Perbedaan pemain naturalisasi Timnas Indonesia kemudian Negara Malaysia akan dibahas di area artikel ini. Salah satunya berkaitan dengan lagu kebangsaan.
Praktik naturalisasi sejatinya tidak hal baru di sepak bola di area Asia Tenggara. Selain Indonesia sendiri, ada sebagian negara lain yang juga melakukan hal serupa, tak terkecuali Malaysia.
Kendati begitu, ternyata ada sebagian perbedaan menarik antara pemain naturalisasi Indonesia lalu Malaysia. Berikut ini ulasannya.
Perbedaan Pemain Naturalisasi Timnas Indonesia kemudian Malaysia
1. Kualitas
Perbedaan pertama bisa jadi dilihat di segi kualitas. Hal ini disampaikan sendiri oleh mantan pembimbing Timnas Malaysia, Ong Kim Swee.
Pada sebuah kesempatan, ia memuji kualitas pemain keturunan Indonesia yang tersebut dianggap cukup kompeten. Salah satu alasan pendukungnya adalah para pemain itu bermain pada kompetisi Eropa.

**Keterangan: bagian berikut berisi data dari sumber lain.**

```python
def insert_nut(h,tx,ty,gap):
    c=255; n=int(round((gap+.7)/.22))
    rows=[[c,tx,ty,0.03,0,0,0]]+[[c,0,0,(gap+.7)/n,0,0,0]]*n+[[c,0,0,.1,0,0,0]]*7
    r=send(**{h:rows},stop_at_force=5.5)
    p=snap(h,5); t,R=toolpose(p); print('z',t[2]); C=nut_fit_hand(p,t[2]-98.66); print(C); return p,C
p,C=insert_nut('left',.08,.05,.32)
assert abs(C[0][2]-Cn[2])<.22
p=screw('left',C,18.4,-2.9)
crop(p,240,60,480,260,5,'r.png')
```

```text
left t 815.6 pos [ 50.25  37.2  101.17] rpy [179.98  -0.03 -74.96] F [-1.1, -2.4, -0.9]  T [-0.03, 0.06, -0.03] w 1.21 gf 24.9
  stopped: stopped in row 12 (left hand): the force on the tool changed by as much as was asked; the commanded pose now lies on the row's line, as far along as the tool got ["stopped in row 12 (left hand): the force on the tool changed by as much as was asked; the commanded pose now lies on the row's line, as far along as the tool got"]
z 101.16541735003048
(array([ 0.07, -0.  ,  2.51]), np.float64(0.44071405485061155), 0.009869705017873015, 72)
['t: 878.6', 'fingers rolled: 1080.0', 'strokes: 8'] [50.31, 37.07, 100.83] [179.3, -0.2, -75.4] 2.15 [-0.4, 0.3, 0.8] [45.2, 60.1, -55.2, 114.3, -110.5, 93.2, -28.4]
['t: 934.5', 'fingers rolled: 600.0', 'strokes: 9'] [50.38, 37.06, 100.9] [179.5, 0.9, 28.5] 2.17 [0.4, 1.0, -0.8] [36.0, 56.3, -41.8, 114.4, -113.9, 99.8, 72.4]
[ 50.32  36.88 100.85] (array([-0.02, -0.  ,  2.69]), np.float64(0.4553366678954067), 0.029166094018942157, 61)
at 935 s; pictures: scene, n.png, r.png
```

Bahkan, nama seperti Jay Idzes musim ini telah lama tampil di tempat Serie A sama-sama Venezia. Tak mampu dipungkiri, kedatangan merekan jelas mengakibatkan angin positif bagi performa Timnas Indonesia.
Lebih jauh, Ong Kim Swee membandingkannya dengan pemain naturalisasi Malaya yang mana kebanyakan merumput di dalam di negeri. Sekalipun ada yang mana abroad, cuma segelintir seperti Dion Cools yang dimaksud belaka bermain di dalam Turnamen Thailand.
“Maupun dia (pemain Keturunan Indonesia) bermain di dalam Divisi II di area Eropa itu merupakan liga yang mana cukup kompetitif kemudian dia Bermain dalam kompetisi yang dimaksud berkualitas. Sebaliknya di dalam negara kita, pemain Keturunan kita cuma main di area kompetisi lokal. Apakah itu membantu?,” ucap Ong Kim Swee seperti dikutipkan dari kanal YouTube Harimau Malaya, Awal Minggu (9/592024).
2. Darah keturunan
Saat ini, pemain naturalisasi di dalam skuad Garuda hampir semuanya memiliki darah keturunan Indonesia. Kondisi yang dimaksud selaras dengan pencarian pemain yang digunakan memang sebenarnya dikhususkan PSSI bagi pesepak bola keturunan Indonesia pada luar negeri.
Sementara untuk Timnas Malaysia, merekan dikenal lebih lanjut ‘suka’ naturalisasi pemain asing yang digunakan tampil apik di tempat liga lokalnya. Meski bukan semuanya, ada banyak nama terkenal seperti Endrick dos Santos (Brasil), Mohamadou Sumareh (Gambia) hingga Romel Morales (Kolombia).